Data Types: `single` | `double`

Transformed shape of the landmark points in `Y`, returned as an n-by-p numeric matrix that is the same size as `X`. The output `Z` is the result of applying the Procrustes transformation to `Y`.

Data Types: `single` | `double`

Procrustes transformation, returned as a structure with three fields:

• `T` — Rotation and reflection component, specified by a p-by-p transformation matrix that rotates or reflects `Y` to match the orientation of the landmark points in `X`.

• If `T` is a rotation matrix, then `det(T)` is 1.

• If `T` is a reflection matrix, then `det(T)` is –1.

• `b` — Scale component, specified by a scalar to stretch (`b` > 1), conserve (`b` = 1), or shrink (`b` < 1) the scale of `Y` to match the scale of `X`.
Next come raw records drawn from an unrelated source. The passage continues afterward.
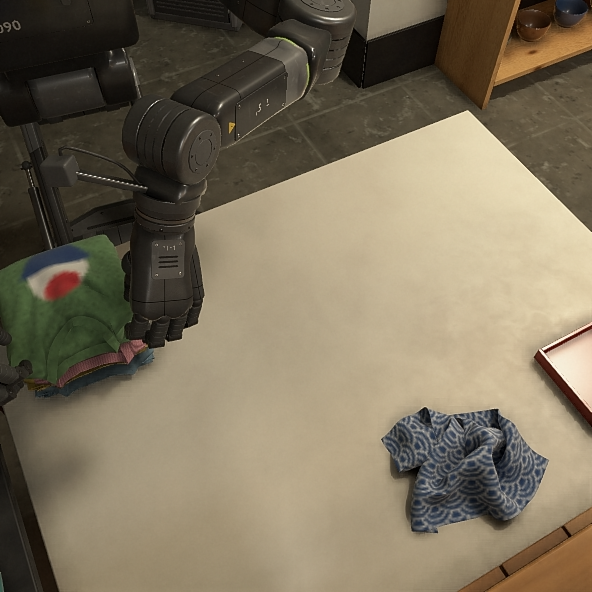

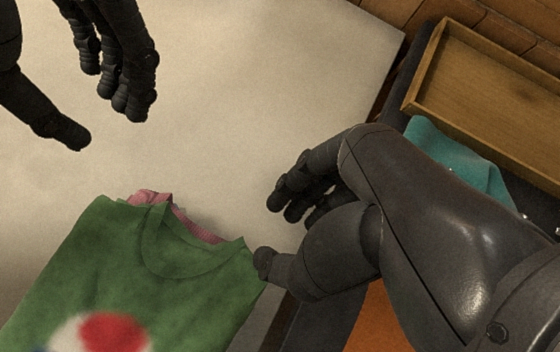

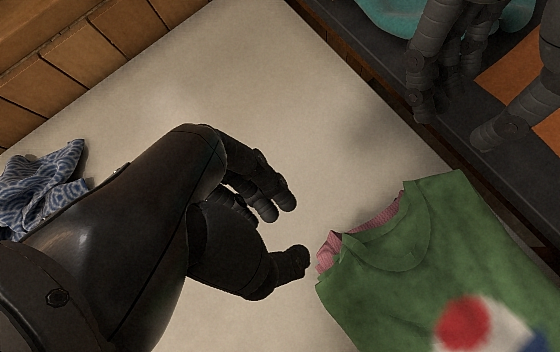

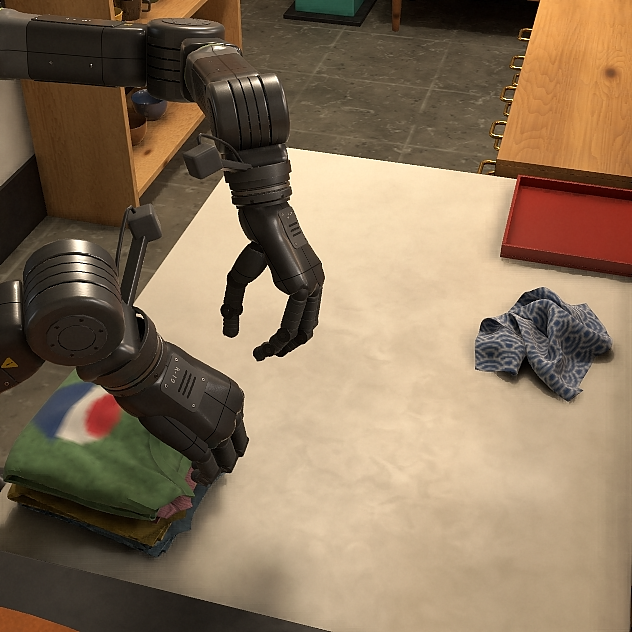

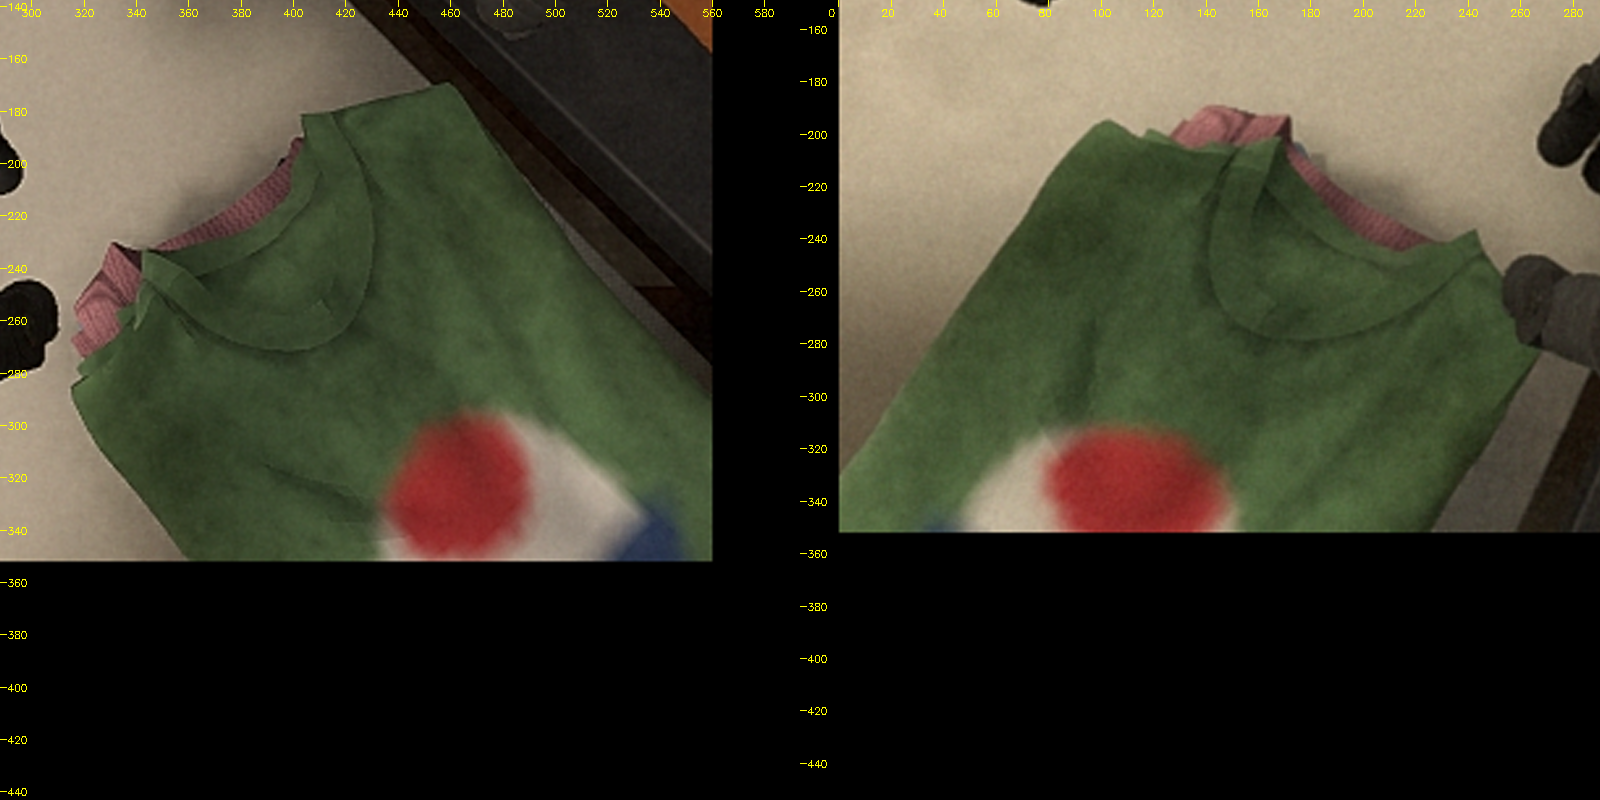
• `c` — Translation component, specified by an n-by-p matrix where each row is the p-dimensional vector to add to the points in `Y` to shift it onto `X`.

The Procrustes transformation superimposes `Y` onto `X` by performing the following transformation:

Z = bYT + c.

Set the `Reflection` name-value argument to `false` to ensure that `transform.T` does not contain a reflection.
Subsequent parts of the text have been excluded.